Świtanie
Przesuwa wskazówki zegara za słońce
Tam wszystko znane już nie dotyka
Zastygłe fale zamknięte obrazy
Pytania na które znana odpowiedź
Jak stara koszula osnową przetarta
Bliższe dla duszy co znów płochliwa.
Ziarno zawisłe w nieznanej przestrzeni
Kwiatów traw suchych a może z drzewa
Z sercem zmęczonym otartym łzami
W niewiedzy czy z deszczem popłynąć
Wypuścić korzenie by dotknąć sedna
Czy skrzydła przypiąć błękitnopióre
Nadziei
W poszukiwaniu swojej przystani
Tak wiele trzeba z rąk już wypuścić
Płótna napinać pod nowe obrazy
Tym co nie doszli pragnieniem małym
Dać pocałunek dziś słodko - gorzki
Tylko miłości co z wczoraj żalem
Nie sposób w sercu zagłuszyć
shanna
Komentarze (10)
pięknie!
pozdrawiam serdecznie :)
Pięknie i delikatna poezja. :)
Bardzo dziękuję wszystkim za poczytanie, komentarze i
przepraszam za moja skromną obecność; niedługo
wrócę"jak za dawnych lat" :-) Pozdrawiam serdecznie
subtelne liryczne obrazy. delikatna poetyka,
metaforycznie prowadzone strofy. świt uwznioślił się w
Twoich wersach.
pozdrawiam Cię serdecznie. :)
smutno mi, że nie zaglądasz :(
Pięknie
Świetnie i refleksyjnie, pozdrawiam :)
Bardzo ładny wiersz.

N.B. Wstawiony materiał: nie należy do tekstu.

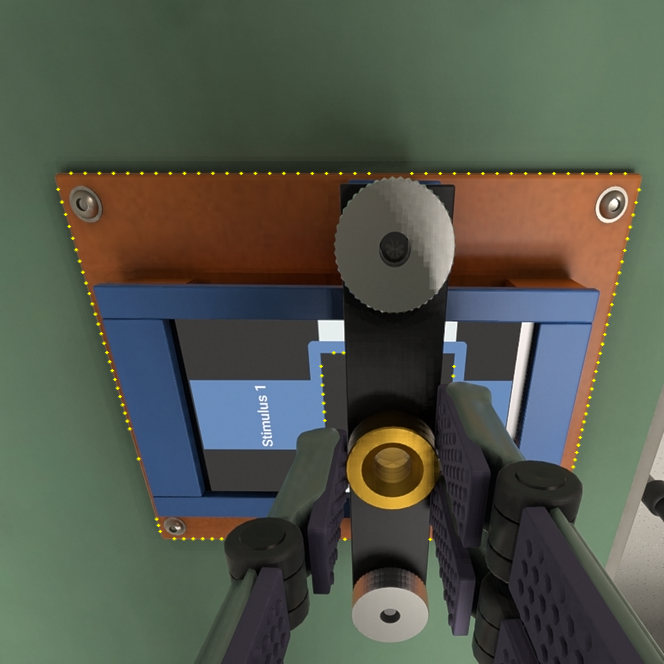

Nie łatwe jest poszukiwanie
swojej przystani.
Pozdrawiam serdecznie.
Mówią, że nadzieja umiera ostatnia, a miłości
prawdziwej faktycznie nie da się zagłuszyć, bardzo
ładny wiersz.
Dobrego wieczoru i nocy życzę:)
anula-2 bardzo dziękuję za ciepłe słowa.Pozdrawiam
serdecznie :-)
"Stara koszula z osnową przetartą",
a czas goni miłość dziś jakże wartko.
Pozdrawiam SHANNO, naprawdę jestem zauroczony,
kunsztowne rzemiosło poetyckie.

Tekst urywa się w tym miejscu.